La pregunta quedó suspendida en el aire, sin respuesta.
Oliver llegó por la noche. Azucena intentó dejarlos a solas, pero Vanesa se aferró a su mano, impidiéndoselo. Resignada, Azucena le pidió a Oliver que se fuera a descansar y se quedó a cuidarla.
A Daisy, después de que le quitaran el suero, le apeteció salir a tomar el aire. Miguel quería quedarse a cuidarla, pero la echó. No se sentía tan mal como para necesitar ayuda, y además, el novio de Miguel ya le estaba montando escenas por haberse quedado más tiempo en Isla Palmera. Aunque Miguel no se lo había dicho, la había oído discutir con él por teléfono.
El hospital, de noche, estaba en calma. Una brisa fresca aliviaba el calor de la habitación. Daisy se sentó en un banco y se puso a trabajar con el celular, dando instrucciones a su equipo para que subsanaran los últimos detalles de la inspección.
De repente, recibió un mensaje de Andrés López.
[¿Estás enferma?]
[No es nada grave.]
Andrés insistió en saber en qué hospital estaba, quería ir a verla. Como ella se negaba a decírselo, la amenazó con llamar a Miguel.
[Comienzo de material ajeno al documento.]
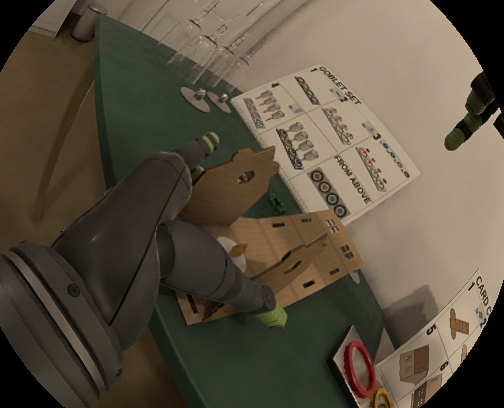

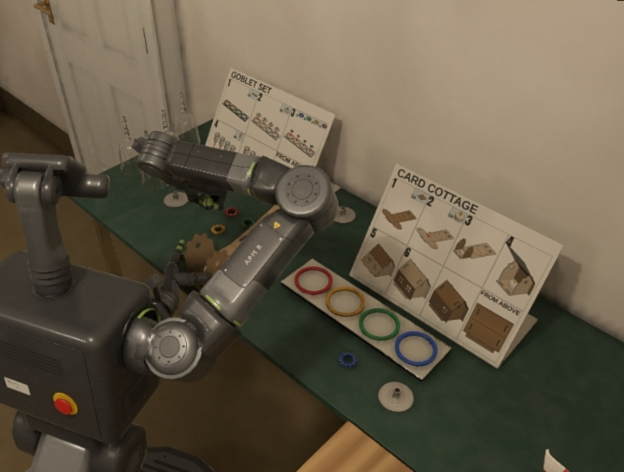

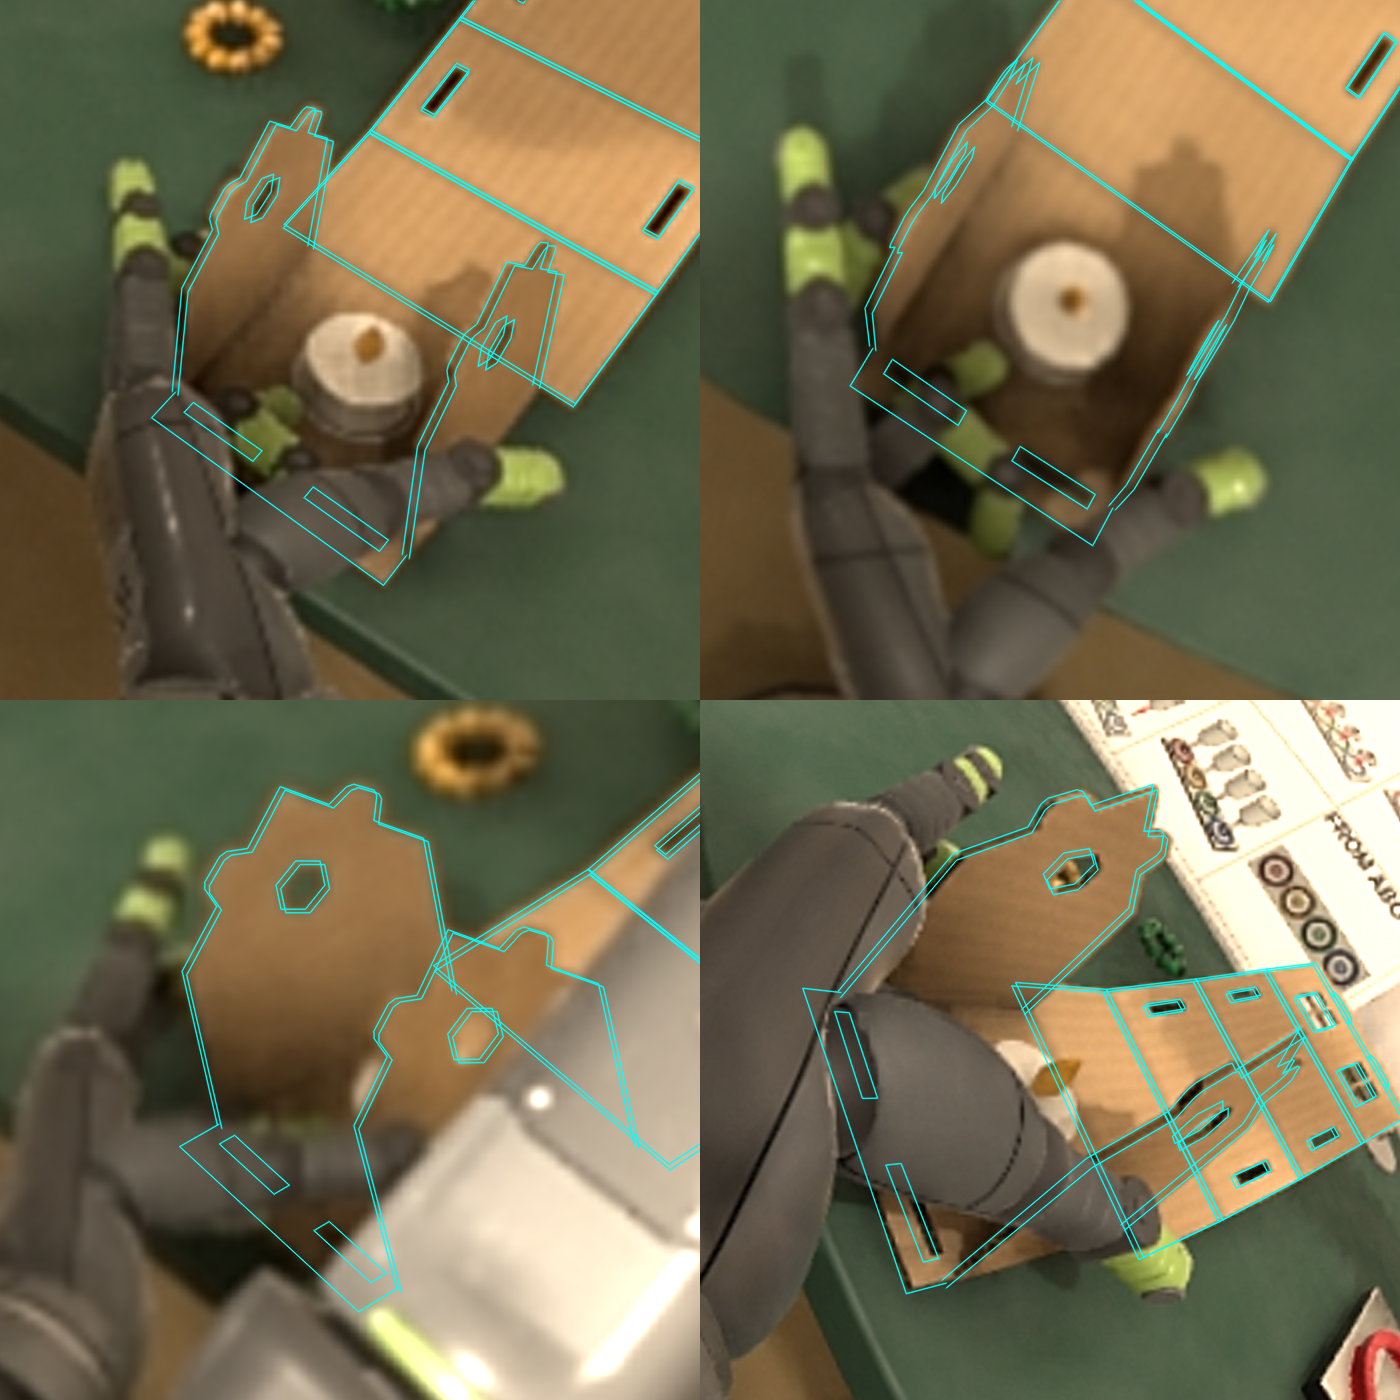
Resignada, le envió la dirección. Andrés le dijo que iría con Mirella, que estaba muy preocupada y no se quedaría tranquila hasta verla.
Daisy se levantó para volver a su habitación. En la entrada, se cruzó con Oliver. Él caminaba a toda prisa, pero al verla, se detuvo en seco. Daisy ni siquiera lo miró, siguió su camino con indiferencia. Justo cuando iban a cruzarse, él habló. Su voz, neutra, impersonal, como si la pregunta fuera una mera formalidad.
—¿Estás enferma?
A la mañana siguiente, Andrés apareció solo. No solo traía los bollos que le había pedido, sino también una sopa de pollo con ginseng que había preparado él mismo.
—La he cocido a fuego lento, es muy buena para la salud. Tómate un poco.
"A fuego lento". Eso significaba que se había levantado de madrugada para prepararla. Para no despreciar su esfuerzo, Daisy se tomó dos tazones.
—¿Hoy también te tienen que poner suero? —le preguntó Andrés.